Gabon : le gouvernement relance l’indemnisation des épargnants de PosteBank

Neuf ans après l’effondrement de PosteBank SA, filiale de La Poste dont la liquidation en 2017 avait plongé des milliers de Gabonais dans l’incertitude financière, l’État gabonais franchit enfin une étape décisive. Dans un communiqué émis par le ministère de la Communication, Libreville a dévoilé le lancement d’un vaste recensement des épargnants lésés, première étape vers leur dédommagement.

Une opération sans précédent pour récupérer des fonds gelés

Du 8 au 11 juin 2026, les agences de La Poste réparties sur l’ensemble du territoire ouvriront leurs portes de 8h à 17h pour recueillir les demandes des victimes de cette crise. Pour figurer dans les listes officielles et prétendre à une indemnisation, chaque épargnant devra se munir d’une pièce d’identité valide ainsi que de tout justificatif prouvant ses dépôts. L’objectif ? Mettre à jour les registres avec précision afin d’écarter toute tentative de fraude et garantir que chaque franc CFA soit restitué à son légitime propriétaire.

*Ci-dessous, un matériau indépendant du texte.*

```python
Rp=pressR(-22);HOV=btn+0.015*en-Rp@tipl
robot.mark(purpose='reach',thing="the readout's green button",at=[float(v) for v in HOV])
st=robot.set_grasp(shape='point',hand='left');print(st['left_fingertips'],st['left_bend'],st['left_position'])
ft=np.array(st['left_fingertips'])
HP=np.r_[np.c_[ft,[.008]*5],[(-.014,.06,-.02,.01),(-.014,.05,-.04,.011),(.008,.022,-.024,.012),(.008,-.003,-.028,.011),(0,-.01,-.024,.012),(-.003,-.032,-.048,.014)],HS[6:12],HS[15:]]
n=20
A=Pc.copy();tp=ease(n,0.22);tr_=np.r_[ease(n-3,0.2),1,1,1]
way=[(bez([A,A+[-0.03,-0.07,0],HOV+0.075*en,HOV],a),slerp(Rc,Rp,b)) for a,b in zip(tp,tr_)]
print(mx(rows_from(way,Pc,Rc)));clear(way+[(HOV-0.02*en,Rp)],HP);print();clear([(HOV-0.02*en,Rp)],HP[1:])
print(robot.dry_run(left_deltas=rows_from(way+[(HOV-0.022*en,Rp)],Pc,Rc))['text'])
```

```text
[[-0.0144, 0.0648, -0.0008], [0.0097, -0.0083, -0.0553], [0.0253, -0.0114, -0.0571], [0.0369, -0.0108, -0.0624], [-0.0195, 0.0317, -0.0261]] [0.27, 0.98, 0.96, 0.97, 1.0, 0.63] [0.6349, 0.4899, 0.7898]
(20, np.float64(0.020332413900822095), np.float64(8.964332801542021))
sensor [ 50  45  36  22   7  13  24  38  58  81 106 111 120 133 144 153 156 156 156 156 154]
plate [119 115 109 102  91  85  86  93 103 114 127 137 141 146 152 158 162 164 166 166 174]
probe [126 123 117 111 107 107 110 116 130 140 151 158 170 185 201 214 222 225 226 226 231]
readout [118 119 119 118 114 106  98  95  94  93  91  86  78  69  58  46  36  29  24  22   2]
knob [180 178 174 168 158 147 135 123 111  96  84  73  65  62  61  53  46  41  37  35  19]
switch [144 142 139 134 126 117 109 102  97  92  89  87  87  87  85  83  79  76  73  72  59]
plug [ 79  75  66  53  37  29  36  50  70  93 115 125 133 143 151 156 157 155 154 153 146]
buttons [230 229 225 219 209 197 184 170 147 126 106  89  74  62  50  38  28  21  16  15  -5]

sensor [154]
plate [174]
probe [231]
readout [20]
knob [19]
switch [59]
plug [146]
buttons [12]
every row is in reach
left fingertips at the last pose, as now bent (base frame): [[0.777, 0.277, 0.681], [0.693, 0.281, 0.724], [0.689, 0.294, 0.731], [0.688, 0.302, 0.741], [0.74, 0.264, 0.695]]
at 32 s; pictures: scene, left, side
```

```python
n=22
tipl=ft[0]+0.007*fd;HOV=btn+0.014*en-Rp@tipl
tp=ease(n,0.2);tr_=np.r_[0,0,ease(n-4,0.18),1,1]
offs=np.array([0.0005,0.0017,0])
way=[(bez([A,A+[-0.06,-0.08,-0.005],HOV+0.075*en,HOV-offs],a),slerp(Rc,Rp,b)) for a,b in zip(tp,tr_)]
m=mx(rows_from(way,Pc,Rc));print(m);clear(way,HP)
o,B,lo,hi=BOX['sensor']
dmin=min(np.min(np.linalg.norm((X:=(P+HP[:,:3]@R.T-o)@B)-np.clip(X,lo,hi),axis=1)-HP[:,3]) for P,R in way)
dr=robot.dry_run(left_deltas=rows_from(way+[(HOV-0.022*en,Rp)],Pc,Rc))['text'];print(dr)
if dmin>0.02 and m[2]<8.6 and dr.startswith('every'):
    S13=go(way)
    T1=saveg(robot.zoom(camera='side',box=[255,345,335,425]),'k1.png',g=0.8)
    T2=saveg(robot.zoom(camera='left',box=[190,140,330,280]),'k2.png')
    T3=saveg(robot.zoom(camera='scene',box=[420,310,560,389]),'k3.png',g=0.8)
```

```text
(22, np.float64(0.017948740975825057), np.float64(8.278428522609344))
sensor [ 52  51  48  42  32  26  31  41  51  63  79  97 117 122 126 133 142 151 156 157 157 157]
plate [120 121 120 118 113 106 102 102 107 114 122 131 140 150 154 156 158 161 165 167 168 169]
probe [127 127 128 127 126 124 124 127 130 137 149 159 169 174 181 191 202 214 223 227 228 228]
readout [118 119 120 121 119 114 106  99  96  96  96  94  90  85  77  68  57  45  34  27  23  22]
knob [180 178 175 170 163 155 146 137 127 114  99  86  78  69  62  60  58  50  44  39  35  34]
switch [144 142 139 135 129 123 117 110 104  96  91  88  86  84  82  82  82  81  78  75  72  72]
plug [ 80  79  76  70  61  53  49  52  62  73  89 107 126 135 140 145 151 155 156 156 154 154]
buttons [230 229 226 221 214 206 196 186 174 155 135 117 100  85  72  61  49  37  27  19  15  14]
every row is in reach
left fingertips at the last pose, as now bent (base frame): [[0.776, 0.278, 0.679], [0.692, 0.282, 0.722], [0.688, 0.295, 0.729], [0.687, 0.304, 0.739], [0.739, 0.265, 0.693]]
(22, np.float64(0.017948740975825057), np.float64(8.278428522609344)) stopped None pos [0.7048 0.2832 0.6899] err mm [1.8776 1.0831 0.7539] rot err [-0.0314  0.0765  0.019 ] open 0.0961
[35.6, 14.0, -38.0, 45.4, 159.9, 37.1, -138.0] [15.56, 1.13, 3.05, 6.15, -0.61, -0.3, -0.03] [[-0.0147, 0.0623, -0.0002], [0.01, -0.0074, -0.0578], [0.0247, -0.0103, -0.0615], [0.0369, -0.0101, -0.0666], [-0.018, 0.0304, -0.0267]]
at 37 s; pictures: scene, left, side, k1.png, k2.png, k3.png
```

Un engagement politique fort pour restaurer la confiance

Cette initiative s’inscrit dans une volonté claire de l’État de tenir ses promesses. Contrairement à l’ancien régime, qui avait laissé ce dossier en suspens, les autorités actuelles ont réaffirmé dès février 2025 leur détermination à solder ce passif social. En plaçant cette question au cœur de ses priorités, le gouvernement cherche à rétablir le lien de confiance entre les institutions et les citoyens, gravement ébranlé par cette affaire.

Un remboursement de plus de 31 milliards de francs CFA pour les particuliers

L’enjeu est à la fois financier et humain. Selon les chiffres officiels, près de 60 000 Gabonais ayant placé leurs économies dans PosteBank SA se retrouvent aujourd’hui dans une situation précaire. Pour y remédier, une enveloppe de 31,212 milliards de francs CFA a été allouée au remboursement des particuliers. Ce dédommagement s’échelonnera sur trois ans, avec un versement annuel équivalent à un tiers du montant total. Concernant les entreprises, dont les créances s’élèvent à 41,154 milliards de francs CFA, les modalités de paiement restent à préciser. Une chose est sûre : les premières démarches pour honorer ces dettes ont bel et bien commencé.